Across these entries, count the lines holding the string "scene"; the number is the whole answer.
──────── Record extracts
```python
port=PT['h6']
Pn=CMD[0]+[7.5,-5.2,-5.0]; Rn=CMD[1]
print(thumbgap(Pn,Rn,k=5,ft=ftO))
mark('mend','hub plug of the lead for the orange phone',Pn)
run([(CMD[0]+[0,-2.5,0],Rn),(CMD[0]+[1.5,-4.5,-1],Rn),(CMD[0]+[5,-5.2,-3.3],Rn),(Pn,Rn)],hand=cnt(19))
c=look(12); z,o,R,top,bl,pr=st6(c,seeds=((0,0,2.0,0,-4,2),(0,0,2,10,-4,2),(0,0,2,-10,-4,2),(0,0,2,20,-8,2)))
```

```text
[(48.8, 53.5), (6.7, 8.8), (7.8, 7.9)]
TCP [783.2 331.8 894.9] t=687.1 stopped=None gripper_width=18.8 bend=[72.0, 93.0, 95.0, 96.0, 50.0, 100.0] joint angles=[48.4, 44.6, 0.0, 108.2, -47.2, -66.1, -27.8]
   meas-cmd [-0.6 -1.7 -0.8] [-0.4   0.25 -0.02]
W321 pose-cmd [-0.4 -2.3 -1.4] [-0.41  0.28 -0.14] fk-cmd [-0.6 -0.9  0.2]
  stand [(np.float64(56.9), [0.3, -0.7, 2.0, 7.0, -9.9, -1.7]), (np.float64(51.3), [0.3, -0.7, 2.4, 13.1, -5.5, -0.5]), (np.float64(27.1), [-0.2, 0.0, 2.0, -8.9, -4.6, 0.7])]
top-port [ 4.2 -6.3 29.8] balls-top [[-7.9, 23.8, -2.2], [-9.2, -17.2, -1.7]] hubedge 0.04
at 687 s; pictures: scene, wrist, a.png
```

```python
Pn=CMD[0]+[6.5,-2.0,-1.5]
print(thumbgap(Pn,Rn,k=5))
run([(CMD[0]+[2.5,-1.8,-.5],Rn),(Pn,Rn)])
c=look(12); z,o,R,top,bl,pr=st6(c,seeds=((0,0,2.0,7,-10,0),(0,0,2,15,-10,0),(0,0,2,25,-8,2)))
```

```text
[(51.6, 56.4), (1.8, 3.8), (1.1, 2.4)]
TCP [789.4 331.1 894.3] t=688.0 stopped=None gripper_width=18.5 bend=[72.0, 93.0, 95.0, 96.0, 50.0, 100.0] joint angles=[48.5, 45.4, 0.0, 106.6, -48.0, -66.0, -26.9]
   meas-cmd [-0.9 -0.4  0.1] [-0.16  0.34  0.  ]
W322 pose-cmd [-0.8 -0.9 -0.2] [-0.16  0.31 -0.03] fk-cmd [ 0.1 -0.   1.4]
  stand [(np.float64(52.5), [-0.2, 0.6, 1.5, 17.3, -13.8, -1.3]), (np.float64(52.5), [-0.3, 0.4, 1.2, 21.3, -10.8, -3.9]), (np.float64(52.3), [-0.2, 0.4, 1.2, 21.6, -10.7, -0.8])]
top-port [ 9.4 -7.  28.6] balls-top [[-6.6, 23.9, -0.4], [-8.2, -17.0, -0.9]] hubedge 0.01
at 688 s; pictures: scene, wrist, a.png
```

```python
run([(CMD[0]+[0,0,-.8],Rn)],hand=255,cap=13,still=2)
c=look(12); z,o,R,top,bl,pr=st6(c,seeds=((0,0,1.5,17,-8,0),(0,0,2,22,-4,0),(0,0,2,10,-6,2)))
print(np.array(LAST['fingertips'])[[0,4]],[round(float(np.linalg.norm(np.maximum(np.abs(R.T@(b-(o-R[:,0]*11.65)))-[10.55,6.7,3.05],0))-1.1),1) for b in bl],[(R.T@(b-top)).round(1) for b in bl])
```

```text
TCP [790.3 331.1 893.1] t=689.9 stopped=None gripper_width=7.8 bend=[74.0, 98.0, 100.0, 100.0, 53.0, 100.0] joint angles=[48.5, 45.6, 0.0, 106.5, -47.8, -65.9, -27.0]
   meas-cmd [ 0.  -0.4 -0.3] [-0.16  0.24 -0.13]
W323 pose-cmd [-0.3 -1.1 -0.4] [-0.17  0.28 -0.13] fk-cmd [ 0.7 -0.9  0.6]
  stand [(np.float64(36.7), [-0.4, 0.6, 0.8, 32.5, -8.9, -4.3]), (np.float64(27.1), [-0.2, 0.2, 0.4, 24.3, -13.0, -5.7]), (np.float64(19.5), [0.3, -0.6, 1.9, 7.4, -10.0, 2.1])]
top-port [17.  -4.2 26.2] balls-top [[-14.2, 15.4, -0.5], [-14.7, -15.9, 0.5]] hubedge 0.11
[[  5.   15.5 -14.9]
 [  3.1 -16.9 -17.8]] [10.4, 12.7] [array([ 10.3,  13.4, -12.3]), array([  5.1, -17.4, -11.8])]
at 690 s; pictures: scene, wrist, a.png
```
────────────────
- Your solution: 3